Meine relativ ordentlichen Englisch-Kenntnisse waren die Eintrittskarte für die Mitarbeit bei einem ganz besonderen Projekt: Der Kongress-Zeitung zur 9. Internationalen Aids-Konferenz, die im Juni 1993 in Berlin stattfand. Auch weil´s vielleicht von historischem Interesse sein könnte, hier mein Bericht über den Vortrag von Robert Gallo, der trotz fragwürdiger Aktionen im Zusammenhang mit der Entdeckung des Aids-Virus zweifellos einer der Pioniere auf diesem Gebiet war:
Four different perspectives for the future control of HIV and a number of „new observations and results that have not been published yet.“ That’s what Robert Gallo, Chief of the NCI Laboratory of Tumor Cell Biology, had to offer his audience at yesterday’s Friedrich Deinhardt Memorial Lecture.
While following the presently established strategy of treating the infection with single drugs, scientists are increasingly facing the problem of growing viral resistance. With multiple drugs, each one targeted at a different site of the virus, the situation will ultimately not be very different, predicts Gallo.
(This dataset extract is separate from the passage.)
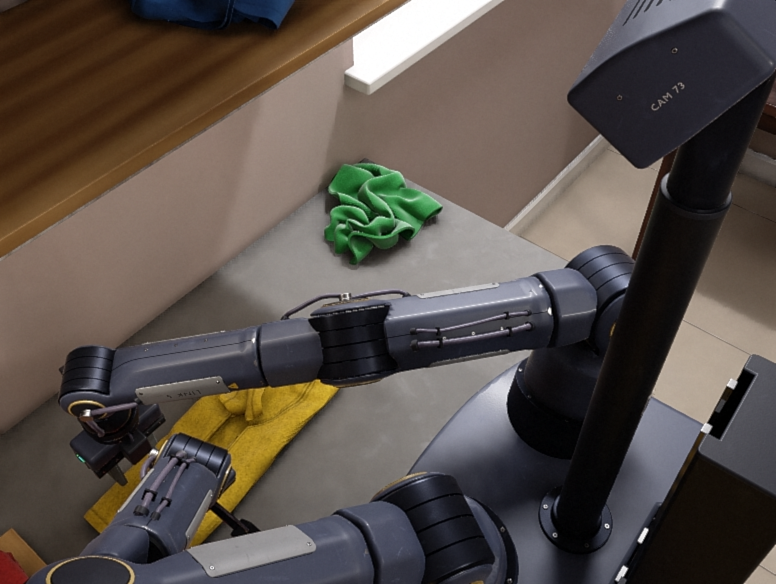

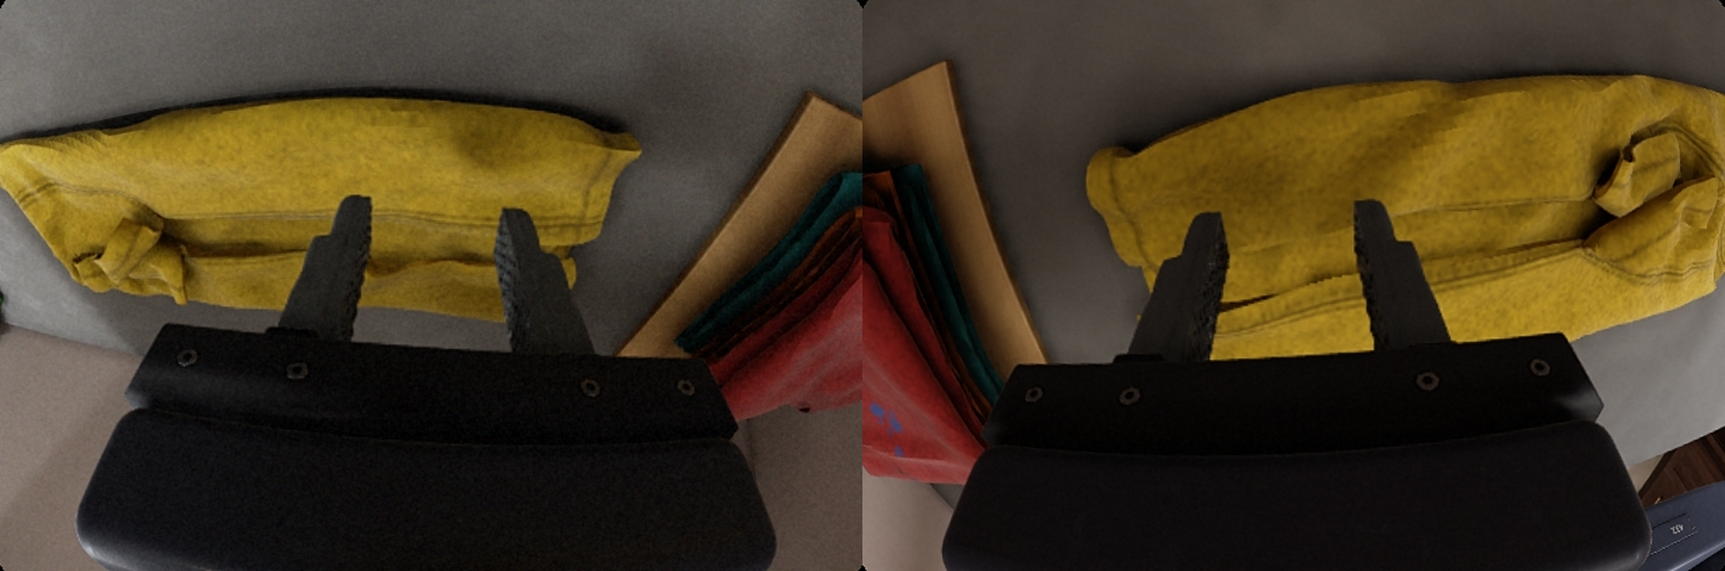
Instead, the virologist would rather see the use of three or more compounds directed against the same target, so that „the virus is forced to mutate itself to death“.
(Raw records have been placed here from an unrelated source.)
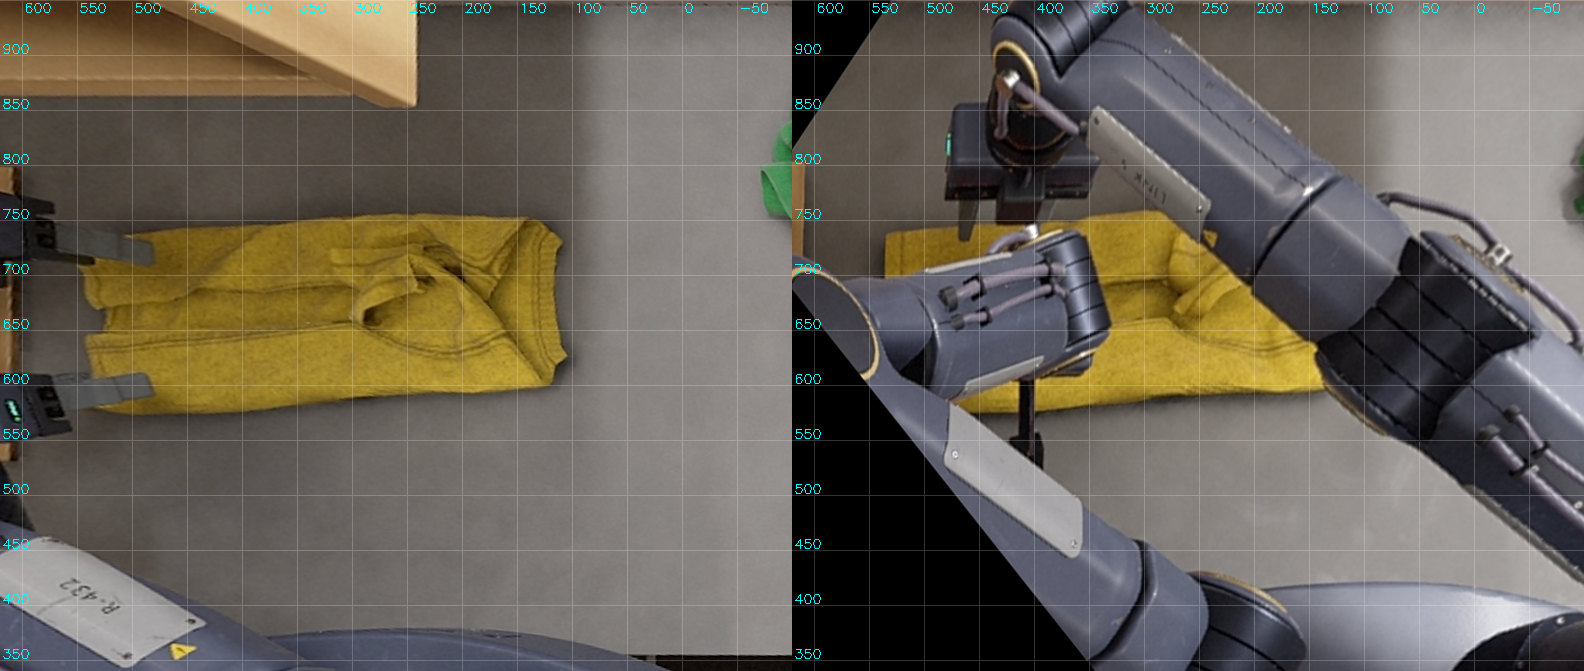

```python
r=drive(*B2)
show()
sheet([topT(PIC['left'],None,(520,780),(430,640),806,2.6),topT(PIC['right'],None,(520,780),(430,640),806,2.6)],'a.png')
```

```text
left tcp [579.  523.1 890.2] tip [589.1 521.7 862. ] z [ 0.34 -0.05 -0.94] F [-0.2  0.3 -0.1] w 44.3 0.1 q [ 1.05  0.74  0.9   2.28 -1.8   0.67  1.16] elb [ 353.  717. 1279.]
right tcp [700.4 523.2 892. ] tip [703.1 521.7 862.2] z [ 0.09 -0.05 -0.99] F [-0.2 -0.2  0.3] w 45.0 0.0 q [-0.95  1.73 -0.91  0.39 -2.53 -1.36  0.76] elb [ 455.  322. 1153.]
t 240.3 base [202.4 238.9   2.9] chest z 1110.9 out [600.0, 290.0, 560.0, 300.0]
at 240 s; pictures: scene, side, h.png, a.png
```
More fashionable is the concept of using complementary oligonucleotide sequences to block the expression of genes. The idea actually dates back to 1978 but interest has renewed lately. With this so-called anti-sense DNA, “exclusive specificity” should be possible at least in theory, Gallo believes. The binding of these chemically synthesized sequences might block HIV replication, as has already been shown in a variety of labs, including Gallo’s.
Future directions of research include the search for better delivery systems, such as liposomes. Protecting healthy cells from HIV infection through gene-therapy is an approach still facing many obstacles. Even Gallo admitted that he was not quite sure whether this idea belonged in the realm of fantasy. As with antisense DNA, an important problem is the lack of an efficient in vivo gene delivery system for rational use.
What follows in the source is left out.